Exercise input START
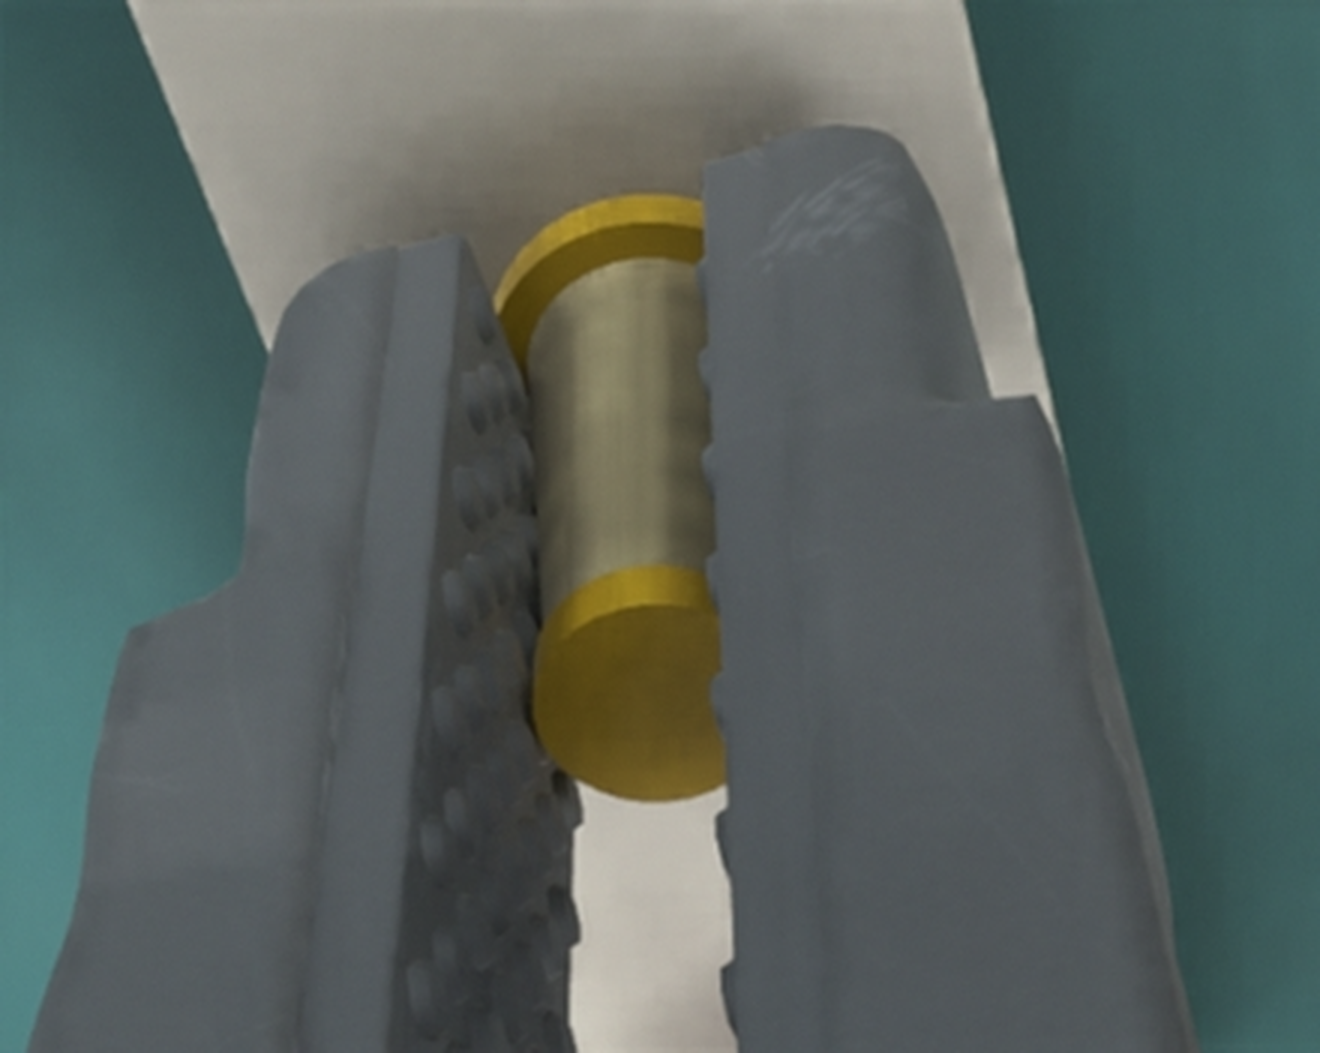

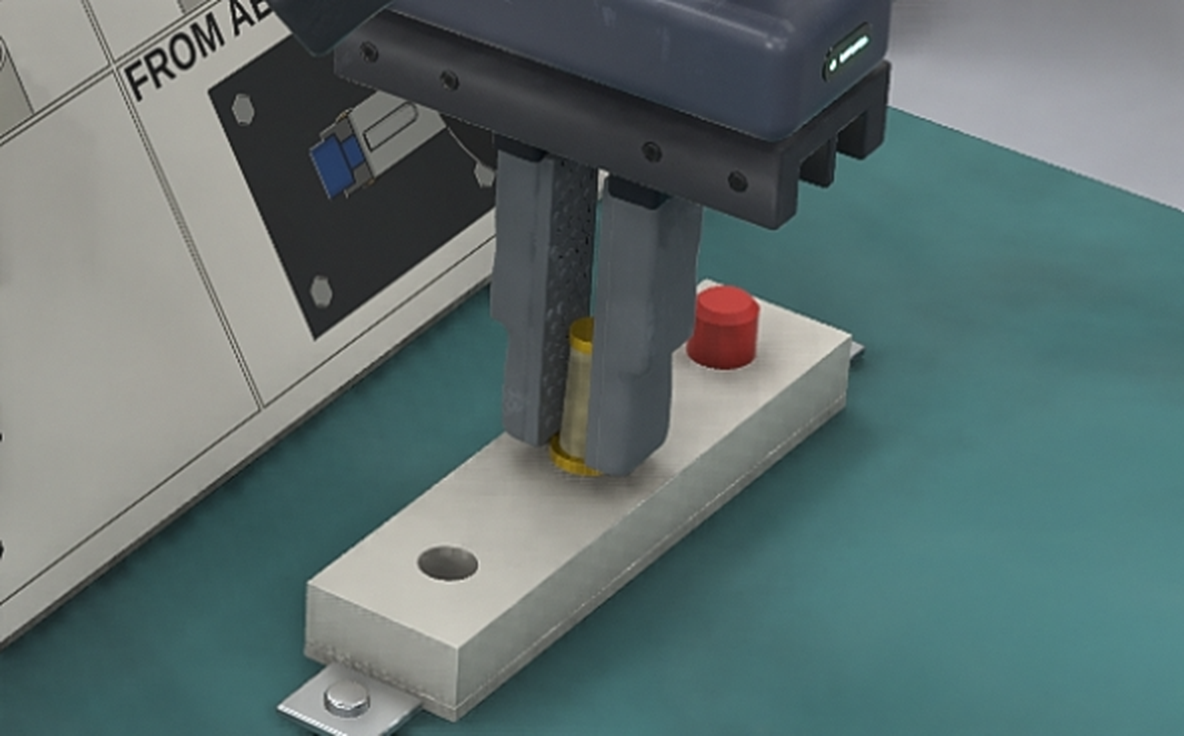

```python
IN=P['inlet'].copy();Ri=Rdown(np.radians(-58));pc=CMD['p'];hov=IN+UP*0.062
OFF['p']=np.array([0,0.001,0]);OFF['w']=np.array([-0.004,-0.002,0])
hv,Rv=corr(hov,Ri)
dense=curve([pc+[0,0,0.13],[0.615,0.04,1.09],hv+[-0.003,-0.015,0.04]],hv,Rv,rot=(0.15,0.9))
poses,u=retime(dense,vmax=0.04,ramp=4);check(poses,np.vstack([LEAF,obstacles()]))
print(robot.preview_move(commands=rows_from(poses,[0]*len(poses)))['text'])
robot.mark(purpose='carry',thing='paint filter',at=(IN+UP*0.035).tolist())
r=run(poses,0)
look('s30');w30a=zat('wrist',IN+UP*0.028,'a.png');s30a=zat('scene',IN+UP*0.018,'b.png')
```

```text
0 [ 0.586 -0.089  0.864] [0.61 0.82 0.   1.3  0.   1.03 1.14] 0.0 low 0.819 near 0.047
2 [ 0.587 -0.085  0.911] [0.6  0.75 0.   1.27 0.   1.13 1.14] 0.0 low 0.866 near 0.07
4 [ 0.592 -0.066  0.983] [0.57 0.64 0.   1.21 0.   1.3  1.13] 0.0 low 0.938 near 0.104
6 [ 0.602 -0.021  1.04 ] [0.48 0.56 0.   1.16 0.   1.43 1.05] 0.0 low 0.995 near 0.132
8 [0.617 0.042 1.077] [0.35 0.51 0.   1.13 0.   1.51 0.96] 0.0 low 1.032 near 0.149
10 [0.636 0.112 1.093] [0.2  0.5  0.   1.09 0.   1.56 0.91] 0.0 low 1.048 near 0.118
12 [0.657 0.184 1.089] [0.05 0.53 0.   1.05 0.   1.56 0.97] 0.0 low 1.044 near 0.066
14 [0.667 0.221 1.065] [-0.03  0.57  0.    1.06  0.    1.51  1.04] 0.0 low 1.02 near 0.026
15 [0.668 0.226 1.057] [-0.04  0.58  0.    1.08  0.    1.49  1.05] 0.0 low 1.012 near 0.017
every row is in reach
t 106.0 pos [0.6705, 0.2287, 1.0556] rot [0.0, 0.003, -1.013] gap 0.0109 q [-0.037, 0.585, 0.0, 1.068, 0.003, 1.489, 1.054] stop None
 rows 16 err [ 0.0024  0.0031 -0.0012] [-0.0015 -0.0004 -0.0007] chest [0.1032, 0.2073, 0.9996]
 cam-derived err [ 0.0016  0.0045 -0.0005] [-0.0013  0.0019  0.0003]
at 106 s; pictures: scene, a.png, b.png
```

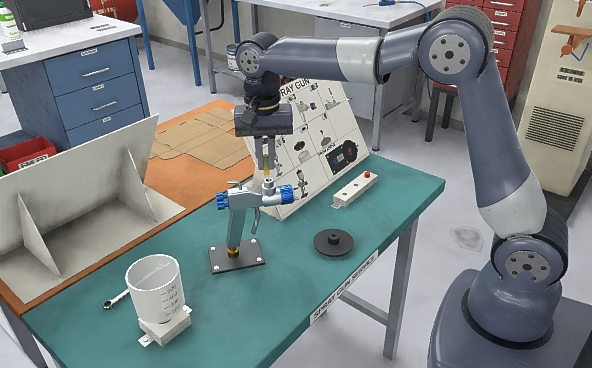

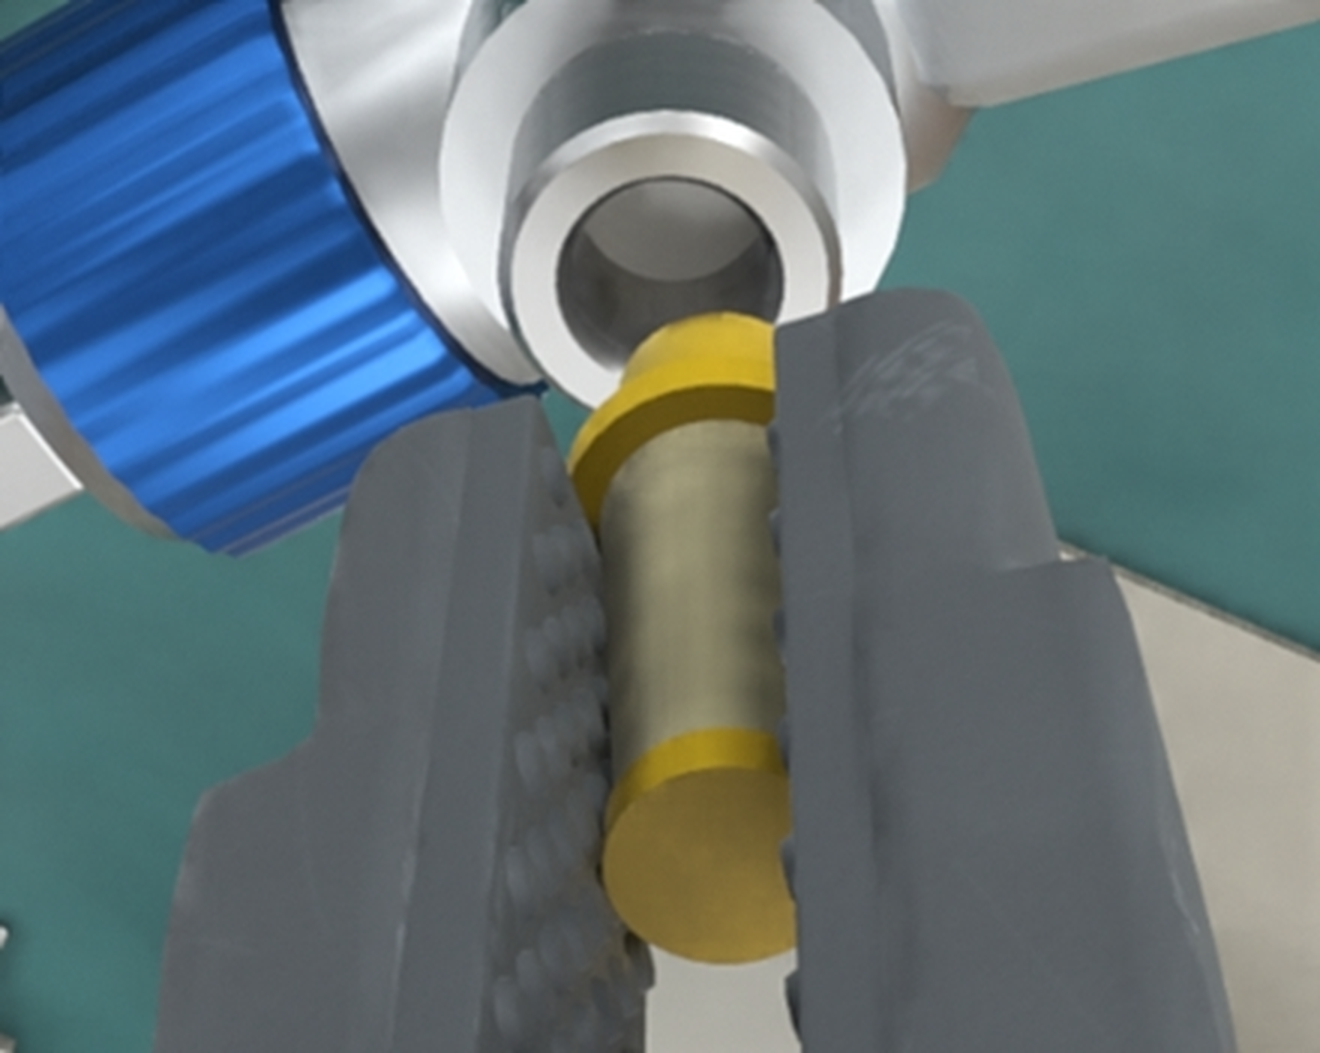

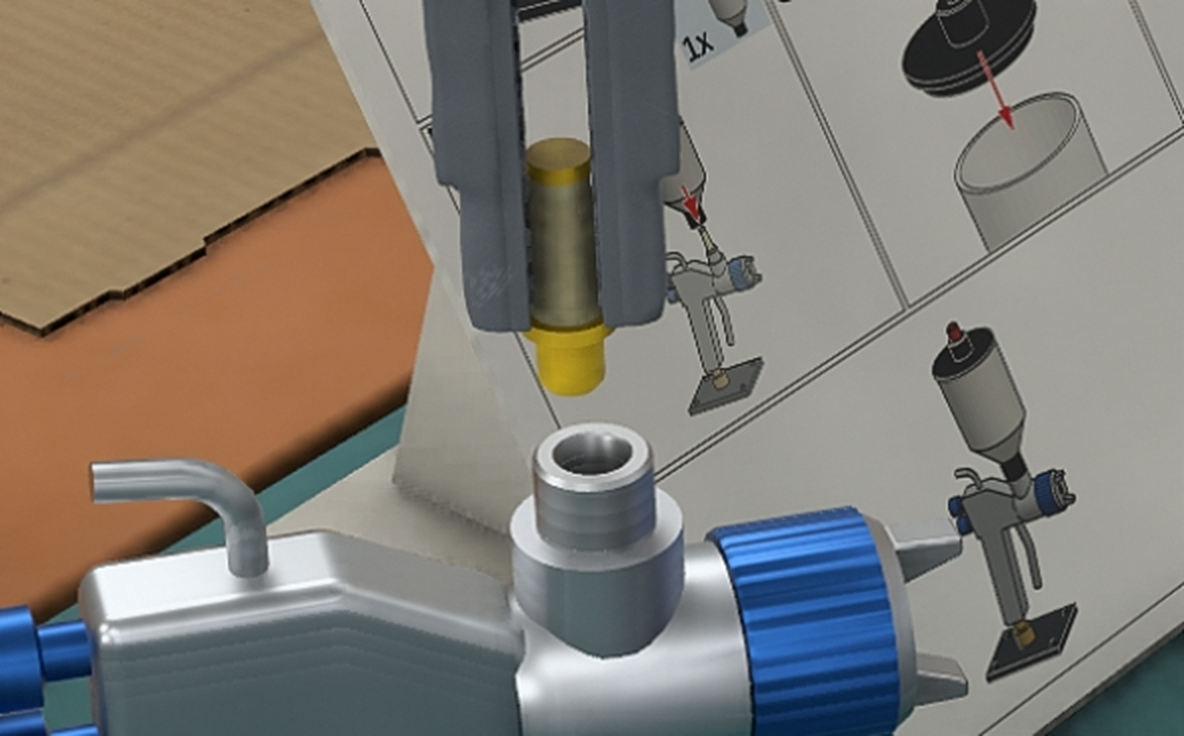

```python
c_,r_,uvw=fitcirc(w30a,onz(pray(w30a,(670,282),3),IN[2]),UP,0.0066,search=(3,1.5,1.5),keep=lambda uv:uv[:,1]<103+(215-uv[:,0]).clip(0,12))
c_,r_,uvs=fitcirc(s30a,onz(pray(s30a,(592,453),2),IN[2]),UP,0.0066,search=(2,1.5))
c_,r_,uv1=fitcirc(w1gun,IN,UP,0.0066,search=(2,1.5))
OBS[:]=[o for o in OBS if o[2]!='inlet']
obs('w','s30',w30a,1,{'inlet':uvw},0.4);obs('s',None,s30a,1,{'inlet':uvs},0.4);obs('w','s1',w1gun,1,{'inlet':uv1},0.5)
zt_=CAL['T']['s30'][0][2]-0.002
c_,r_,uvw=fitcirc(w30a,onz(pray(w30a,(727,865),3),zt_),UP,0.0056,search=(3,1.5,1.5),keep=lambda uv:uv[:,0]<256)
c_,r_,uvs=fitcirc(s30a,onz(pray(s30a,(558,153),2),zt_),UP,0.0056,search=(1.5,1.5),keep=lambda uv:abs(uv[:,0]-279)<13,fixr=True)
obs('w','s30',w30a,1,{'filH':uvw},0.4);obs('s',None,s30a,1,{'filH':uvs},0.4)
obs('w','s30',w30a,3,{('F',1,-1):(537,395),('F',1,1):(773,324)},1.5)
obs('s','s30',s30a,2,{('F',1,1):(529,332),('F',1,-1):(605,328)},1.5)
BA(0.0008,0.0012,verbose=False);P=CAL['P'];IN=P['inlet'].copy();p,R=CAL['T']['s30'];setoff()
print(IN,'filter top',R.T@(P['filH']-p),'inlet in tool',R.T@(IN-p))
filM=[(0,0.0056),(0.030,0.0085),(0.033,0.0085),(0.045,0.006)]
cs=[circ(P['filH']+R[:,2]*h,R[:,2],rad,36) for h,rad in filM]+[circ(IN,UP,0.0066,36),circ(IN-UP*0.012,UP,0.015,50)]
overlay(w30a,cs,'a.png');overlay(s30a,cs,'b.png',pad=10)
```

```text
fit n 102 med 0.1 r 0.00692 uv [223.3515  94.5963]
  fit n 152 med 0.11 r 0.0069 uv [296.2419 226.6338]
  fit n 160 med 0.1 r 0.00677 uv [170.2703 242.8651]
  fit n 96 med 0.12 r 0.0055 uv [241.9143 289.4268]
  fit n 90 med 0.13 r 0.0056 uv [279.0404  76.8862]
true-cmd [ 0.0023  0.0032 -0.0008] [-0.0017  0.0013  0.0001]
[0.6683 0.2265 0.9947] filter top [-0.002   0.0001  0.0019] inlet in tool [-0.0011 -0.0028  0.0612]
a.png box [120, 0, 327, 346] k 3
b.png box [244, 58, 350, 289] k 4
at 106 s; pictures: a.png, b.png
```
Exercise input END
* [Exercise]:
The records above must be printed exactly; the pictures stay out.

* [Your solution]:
```python
IN=P['inlet'].copy();Ri=Rdown(np.radians(-58));pc=CMD['p'];hov=IN+UP*0.062
OFF['p']=np.array([0,0.001,0]);OFF['w']=np.array([-0.004,-0.002,0])
hv,Rv=corr(hov,Ri)
dense=curve([pc+[0,0,0.13],[0.615,0.04,1.09],hv+[-0.003,-0.015,0.04]],hv,Rv,rot=(0.15,0.9))
poses,u=retime(dense,vmax=0.04,ramp=4);check(poses,np.vstack([LEAF,obstacles()]))
print(robot.preview_move(commands=rows_from(poses,[0]*len(poses)))['text'])
robot.mark(purpose='carry',thing='paint filter',at=(IN+UP*0.035).tolist())
r=run(poses,0)
look('s30');w30a=zat('wrist',IN+UP*0.028,'a.png');s30a=zat('scene',IN+UP*0.018,'b.png')
```

```text
0 [ 0.586 -0.089  0.864] [0.61 0.82 0.   1.3  0.   1.03 1.14] 0.0 low 0.819 near 0.047
2 [ 0.587 -0.085  0.911] [0.6  0.75 0.   1.27 0.   1.13 1.14] 0.0 low 0.866 near 0.07
4 [ 0.592 -0.066  0.983] [0.57 0.64 0.   1.21 0.   1.3  1.13] 0.0 low 0.938 near 0.104
6 [ 0.602 -0.021  1.04 ] [0.48 0.56 0.   1.16 0.   1.43 1.05] 0.0 low 0.995 near 0.132
8 [0.617 0.042 1.077] [0.35 0.51 0.   1.13 0.   1.51 0.96] 0.0 low 1.032 near 0.149
10 [0.636 0.112 1.093] [0.2  0.5  0.   1.09 0.   1.56 0.91] 0.0 low 1.048 near 0.118
12 [0.657 0.184 1.089] [0.05 0.53 0.   1.05 0.   1.56 0.97] 0.0 low 1.044 near 0.066
14 [0.667 0.221 1.065] [-0.03  0.57  0.    1.06  0.    1.51  1.04] 0.0 low 1.02 near 0.026
15 [0.668 0.226 1.057] [-0.04  0.58  0.    1.08  0.    1.49  1.05] 0.0 low 1.012 near 0.017
every row is in reach
t 106.0 pos [0.6705, 0.2287, 1.0556] rot [0.0, 0.003, -1.013] gap 0.0109 q [-0.037, 0.585, 0.0, 1.068, 0.003, 1.489, 1.054] stop None
 rows 16 err [ 0.0024  0.0031 -0.0012] [-0.0015 -0.0004 -0.0007] chest [0.1032, 0.2073, 0.9996]
 cam-derived err [ 0.0016  0.0045 -0.0005] [-0.0013  0.0019  0.0003]
at 106 s; pictures: scene, a.png, b.png
```




```python
c_,r_,uvw=fitcirc(w30a,onz(pray(w30a,(670,282),3),IN[2]),UP,0.0066,search=(3,1.5,1.5),keep=lambda uv:uv[:,1]<103+(215-uv[:,0]).clip(0,12))
c_,r_,uvs=fitcirc(s30a,onz(pray(s30a,(592,453),2),IN[2]),UP,0.0066,search=(2,1.5))
c_,r_,uv1=fitcirc(w1gun,IN,UP,0.0066,search=(2,1.5))
OBS[:]=[o for o in OBS if o[2]!='inlet']
obs('w','s30',w30a,1,{'inlet':uvw},0.4);obs('s',None,s30a,1,{'inlet':uvs},0.4);obs('w','s1',w1gun,1,{'inlet':uv1},0.5)
zt_=CAL['T']['s30'][0][2]-0.002
c_,r_,uvw=fitcirc(w30a,onz(pray(w30a,(727,865),3),zt_),UP,0.0056,search=(3,1.5,1.5),keep=lambda uv:uv[:,0]<256)
c_,r_,uvs=fitcirc(s30a,onz(pray(s30a,(558,153),2),zt_),UP,0.0056,search=(1.5,1.5),keep=lambda uv:abs(uv[:,0]-279)<13,fixr=True)
obs('w','s30',w30a,1,{'filH':uvw},0.4);obs('s',None,s30a,1,{'filH':uvs},0.4)
obs('w','s30',w30a,3,{('F',1,-1):(537,395),('F',1,1):(773,324)},1.5)
obs('s','s30',s30a,2,{('F',1,1):(529,332),('F',1,-1):(605,328)},1.5)
BA(0.0008,0.0012,verbose=False);P=CAL['P'];IN=P['inlet'].copy();p,R=CAL['T']['s30'];setoff()
print(IN,'filter top',R.T@(P['filH']-p),'inlet in tool',R.T@(IN-p))
filM=[(0,0.0056),(0.030,0.0085),(0.033,0.0085),(0.045,0.006)]
cs=[circ(P['filH']+R[:,2]*h,R[:,2],rad,36) for h,rad in filM]+[circ(IN,UP,0.0066,36),circ(IN-UP*0.012,UP,0.015,50)]
overlay(w30a,cs,'a.png');overlay(s30a,cs,'b.png',pad=10)
```

```text
fit n 102 med 0.1 r 0.00692 uv [223.3515  94.5963]
  fit n 152 med 0.11 r 0.0069 uv [296.2419 226.6338]
  fit n 160 med 0.1 r 0.00677 uv [170.2703 242.8651]
  fit n 96 med 0.12 r 0.0055 uv [241.9143 289.4268]
  fit n 90 med 0.13 r 0.0056 uv [279.0404  76.8862]
true-cmd [ 0.0023  0.0032 -0.0008] [-0.0017  0.0013  0.0001]
[0.6683 0.2265 0.9947] filter top [-0.002   0.0001  0.0019] inlet in tool [-0.0011 -0.0028  0.0612]
a.png box [120, 0, 327, 346] k 3
b.png box [244, 58, 350, 289] k 4
at 106 s; pictures: a.png, b.png
```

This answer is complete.